I would like to suggest something though, which programmers might find a bit hard to take. Customer service may be slightly more important than the rest if only because it is so rarely done well. Forget the common desktop applications. When you are talking about apps for specific businesses, if you come up with the best version, it will only take a year or two for competitors to copy you. New features to stay ahead of them you say? Maybe that will keep you ahead for two or three versions.
The real key to keeping and holding business, as your software approaches commodity, is taking care of your customers.
name withheld out of cowardice
Tuesday, February 24, 2004
Making the greatest mouse trap only goes so far. I had a developer friend that raved about BeOS as being the greatest operating system, how solid it was, great support for this, how efficient it was for that, etc.
Did I switch to BeOS? No. Do you or anyone you know run BeOS on your machine? My guess is probably not. In my unscientific observations, companies that have so-so products but great marketing routinely live longer than companies with great products and so-so marketing.
Bea Arthur
Tuesday, February 24, 2004
Philg is a great read but I would never take a smidge of his advice.
I work for a medium-size software co - and here are their priorities, in order of importance:
* Sales
* R&D
* Support
* Marketing
* Everything Else
Sassy
Tuesday, February 24, 2004
As a software dood who used to bitch about "suits", I
can say that a *skilled* enterprise sales guy is worth
his weight in any commodity you can name. We finally
have one in my current company, and it's the first time I've
actually seen a product sell easily :)
OTOH, I've had to do a fair bit of marketing (writing
whitepapers, proofing brochures and spec sheets, etc)
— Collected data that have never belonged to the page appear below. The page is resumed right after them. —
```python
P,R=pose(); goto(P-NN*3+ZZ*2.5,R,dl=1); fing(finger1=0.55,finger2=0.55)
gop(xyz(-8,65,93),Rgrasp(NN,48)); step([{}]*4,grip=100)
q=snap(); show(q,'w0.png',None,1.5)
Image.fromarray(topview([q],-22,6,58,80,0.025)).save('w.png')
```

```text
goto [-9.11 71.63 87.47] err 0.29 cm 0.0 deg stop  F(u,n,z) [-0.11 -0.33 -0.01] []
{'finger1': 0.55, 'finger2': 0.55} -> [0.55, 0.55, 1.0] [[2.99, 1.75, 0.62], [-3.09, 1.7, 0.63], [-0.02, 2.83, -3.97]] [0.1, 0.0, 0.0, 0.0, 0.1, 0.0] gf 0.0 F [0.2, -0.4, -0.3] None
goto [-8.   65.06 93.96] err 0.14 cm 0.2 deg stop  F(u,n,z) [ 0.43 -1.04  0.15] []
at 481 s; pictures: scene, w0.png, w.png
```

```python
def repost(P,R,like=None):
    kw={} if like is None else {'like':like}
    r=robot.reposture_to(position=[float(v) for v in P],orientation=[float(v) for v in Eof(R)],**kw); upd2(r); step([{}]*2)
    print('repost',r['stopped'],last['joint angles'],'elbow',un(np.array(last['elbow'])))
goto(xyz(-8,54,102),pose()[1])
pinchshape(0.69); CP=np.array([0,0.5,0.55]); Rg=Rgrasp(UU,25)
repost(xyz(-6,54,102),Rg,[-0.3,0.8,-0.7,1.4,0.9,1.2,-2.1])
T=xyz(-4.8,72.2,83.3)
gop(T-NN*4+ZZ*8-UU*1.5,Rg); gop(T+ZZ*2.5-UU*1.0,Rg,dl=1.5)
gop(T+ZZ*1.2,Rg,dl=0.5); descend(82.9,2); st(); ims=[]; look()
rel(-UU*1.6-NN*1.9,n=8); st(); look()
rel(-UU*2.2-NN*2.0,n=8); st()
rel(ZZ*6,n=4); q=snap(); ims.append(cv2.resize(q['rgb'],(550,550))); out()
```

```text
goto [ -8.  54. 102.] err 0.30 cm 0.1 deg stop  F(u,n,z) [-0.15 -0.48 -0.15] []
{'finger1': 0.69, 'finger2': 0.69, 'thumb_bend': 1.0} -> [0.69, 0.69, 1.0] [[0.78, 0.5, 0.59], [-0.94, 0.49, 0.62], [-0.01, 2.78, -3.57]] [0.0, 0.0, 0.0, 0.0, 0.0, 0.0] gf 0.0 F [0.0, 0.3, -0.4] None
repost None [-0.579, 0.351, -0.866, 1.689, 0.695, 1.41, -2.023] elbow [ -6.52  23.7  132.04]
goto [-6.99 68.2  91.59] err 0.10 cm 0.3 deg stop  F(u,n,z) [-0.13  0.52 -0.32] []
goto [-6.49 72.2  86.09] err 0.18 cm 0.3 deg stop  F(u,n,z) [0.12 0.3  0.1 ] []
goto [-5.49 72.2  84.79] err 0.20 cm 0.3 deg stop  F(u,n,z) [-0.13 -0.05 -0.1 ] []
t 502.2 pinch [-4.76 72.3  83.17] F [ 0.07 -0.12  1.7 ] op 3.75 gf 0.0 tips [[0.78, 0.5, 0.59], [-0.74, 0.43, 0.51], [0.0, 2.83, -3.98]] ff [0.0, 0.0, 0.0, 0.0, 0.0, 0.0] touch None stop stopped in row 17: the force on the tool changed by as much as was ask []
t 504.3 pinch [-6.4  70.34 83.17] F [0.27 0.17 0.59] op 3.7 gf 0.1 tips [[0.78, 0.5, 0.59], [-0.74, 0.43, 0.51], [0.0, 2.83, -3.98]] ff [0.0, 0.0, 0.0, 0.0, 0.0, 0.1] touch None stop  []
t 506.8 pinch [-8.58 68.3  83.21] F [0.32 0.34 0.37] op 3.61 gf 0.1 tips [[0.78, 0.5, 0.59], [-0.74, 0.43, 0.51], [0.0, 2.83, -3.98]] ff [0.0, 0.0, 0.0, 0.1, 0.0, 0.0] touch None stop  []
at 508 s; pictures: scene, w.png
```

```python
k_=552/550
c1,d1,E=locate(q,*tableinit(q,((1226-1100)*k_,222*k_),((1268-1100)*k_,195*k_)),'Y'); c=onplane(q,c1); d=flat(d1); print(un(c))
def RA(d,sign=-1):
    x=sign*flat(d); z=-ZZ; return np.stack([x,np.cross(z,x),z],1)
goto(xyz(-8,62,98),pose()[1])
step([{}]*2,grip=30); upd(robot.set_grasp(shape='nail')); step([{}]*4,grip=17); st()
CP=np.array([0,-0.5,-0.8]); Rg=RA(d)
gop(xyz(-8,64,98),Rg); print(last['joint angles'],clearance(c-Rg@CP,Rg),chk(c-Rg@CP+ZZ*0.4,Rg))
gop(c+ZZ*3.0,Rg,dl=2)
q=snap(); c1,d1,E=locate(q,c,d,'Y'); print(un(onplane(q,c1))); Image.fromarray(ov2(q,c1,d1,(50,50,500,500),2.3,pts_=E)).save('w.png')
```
and sales support lately, and haven't done much coding
outside of ports to new cpu's and RTOS's. When you have
basically a two-man core engineering group and you
start moving product, ongoing development tends to
slow as you support customers and do "sales engineering"
stuff.
x
Tuesday, February 24, 2004
Marketing has a bigger influence on revenue than quality (or uniqueness) of the product.
Just look no further than Bottled Water. That is a triumph of marketing over product if there ever was one. The irony is that bottled water is worse for you (potentially) than tap water b/c bottled water (at least 8 years ago) isn't regulated. Your tap water is.
Marketing an Product development.
You need both. Imagine that you have a square with one side being marketing effectiveness, the other product value.
The AREA of the square determines your revenue. You need a bit of both, BALANCED, to make good revenue.
The real kicker, of course, is that there's almost zero incremental cost to software, so at a certain point it makes sense to focus almost exclusively on marketing.